Tokyo Cement Company (Lanka) PLC:
RAM Ratings assigns A/P2
RAM Ratings Lanka has assigned long and short-term corporate credit
ratings of A and P2 to Tokyo Cement Company (Lanka) PLC ("Tokyo" or "the
Group") respectively.
The long-term rating carries a stable outlook.
The ratings are supported by the Group's strong market position,
healthy balance sheet and debt coverage levels.
The ratings are however moderated by Tokyo's dependency on the
cyclical construction sector and inability to fully pass on cost
increases to consumers.
Tokyo is one of the leading companies in the domestic cement
industry. Tokyo has been able to strengthen its market position,
supported by its well-known brand and extensive dealer network.
Despite cement being a commodity, Tokyo has managed to maintain its
premium pricing due to its strong branding. Furthermore, Tokyo and
Holcim are the only cement suppliers in Sri Lanka that operate local
manufacturing plants.
The rest of the market is populated by importers. In this regard,
domestic manufacturers enjoy some tariff protection and logistical
advantage compared to importers, which face the risk of hardening cement
due to the product's short shelf life.
On a separate note, capital expenditure ("capex") for capacity
enhancement and investment in a new bio-mass plant had increased the
Group's debt burden by the end of FYE 31 March 2010 ("FY Mar 2010").
With the completion of these projects, however, Tokyo has now begun
repaying its debt facilities, thereby improving its overall financial
profile.
The Group's debt burden was reduced from Rs 4.27 billion as at
end-March 2010 to Rs 3.55 billion as at end-September 2010, thus easing
its gearing ratio from 0.75 times to 0.64 times.
This, coupled with the environment of receding interest rates, had
broadened Tokyo's interest coverage to a healthy 4.46 times as at
end-September 2010 (end-March 2010: 1.94 times).
At the same time, its funds from operations ("FFO") debt coverage
clocked in at an annualized 0.74 times (end-March 2010: 0.49 times).
With no major capex planned, we expect the Group's financial profile to
improve as its debt level is reduced further.
That said, the Group is exposed to the inherent cyclicality of the
construction sector, which is the biggest consumer of cement.

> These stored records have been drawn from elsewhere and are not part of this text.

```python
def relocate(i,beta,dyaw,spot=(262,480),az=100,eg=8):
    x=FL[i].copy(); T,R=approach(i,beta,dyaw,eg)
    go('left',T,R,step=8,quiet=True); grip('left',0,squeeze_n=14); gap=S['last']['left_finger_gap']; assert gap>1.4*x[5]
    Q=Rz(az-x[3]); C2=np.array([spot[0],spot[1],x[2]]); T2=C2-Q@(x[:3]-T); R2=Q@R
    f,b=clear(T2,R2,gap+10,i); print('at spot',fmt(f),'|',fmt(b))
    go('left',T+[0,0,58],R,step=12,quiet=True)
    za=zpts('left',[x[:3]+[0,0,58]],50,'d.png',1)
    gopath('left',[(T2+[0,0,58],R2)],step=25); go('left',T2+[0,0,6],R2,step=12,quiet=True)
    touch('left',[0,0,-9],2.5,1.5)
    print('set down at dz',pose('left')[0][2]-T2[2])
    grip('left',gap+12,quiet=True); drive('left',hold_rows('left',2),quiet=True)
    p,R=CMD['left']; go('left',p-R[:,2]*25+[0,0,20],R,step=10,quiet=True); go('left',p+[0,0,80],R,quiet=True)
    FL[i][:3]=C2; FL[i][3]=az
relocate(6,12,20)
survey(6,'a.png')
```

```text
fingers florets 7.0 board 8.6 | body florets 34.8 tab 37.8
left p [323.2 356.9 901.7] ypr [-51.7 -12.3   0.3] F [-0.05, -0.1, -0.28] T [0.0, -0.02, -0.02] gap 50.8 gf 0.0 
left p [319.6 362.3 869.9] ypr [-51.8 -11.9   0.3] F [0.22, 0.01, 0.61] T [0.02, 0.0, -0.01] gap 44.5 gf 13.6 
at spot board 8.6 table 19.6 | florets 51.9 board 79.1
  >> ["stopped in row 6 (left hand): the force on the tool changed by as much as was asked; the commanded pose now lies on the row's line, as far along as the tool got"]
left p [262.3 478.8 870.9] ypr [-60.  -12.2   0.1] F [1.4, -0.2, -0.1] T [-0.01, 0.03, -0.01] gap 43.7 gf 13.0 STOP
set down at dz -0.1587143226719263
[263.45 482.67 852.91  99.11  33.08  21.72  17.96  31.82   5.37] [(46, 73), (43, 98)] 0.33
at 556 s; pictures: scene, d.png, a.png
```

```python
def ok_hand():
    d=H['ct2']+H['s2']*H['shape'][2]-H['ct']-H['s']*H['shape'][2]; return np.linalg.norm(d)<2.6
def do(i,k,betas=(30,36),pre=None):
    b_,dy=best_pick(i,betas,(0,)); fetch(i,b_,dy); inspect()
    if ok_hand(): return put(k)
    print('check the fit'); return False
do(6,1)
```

Nonetheless, the long-term outlook for the construction industry is
positive.
The industry expanded 8.5 percent year-on-year ("y-o-y") in 1Q 2010
(1Q 2009: 3.0 percent), followed by another 9.3 percent in 2Q 2010 (2Q
2009: 5.4 percent).
Further growth is expected to emanate from government-led
infrastructure projects, particularly in the recently liberated northern
and eastern regions of the country. Given that Tokyo's production
facility is located in the eastern part of the country, we believe that
it is well poised to benefit from such an upturn.
Moreover, the improving macroeconomic environment is also expected to
propel demand for housing over the medium to long-term.
Meanwhile, cement is classified as an essential commodity by the
Consumer Affairs Authority of Sri Lanka ("CAASL"); approval is requi-red
from the CAASL prior to any revision in the retail price.
Cement suppliers are therefore unable to pass on increasing costs to
customers, and are thus exposed to potential margin compression.
As such, cement manufacturers are vulnerable to adverse price
movements in its primary raw material, i.e. clinker, which accounts for
around 74 percent of its total production cost.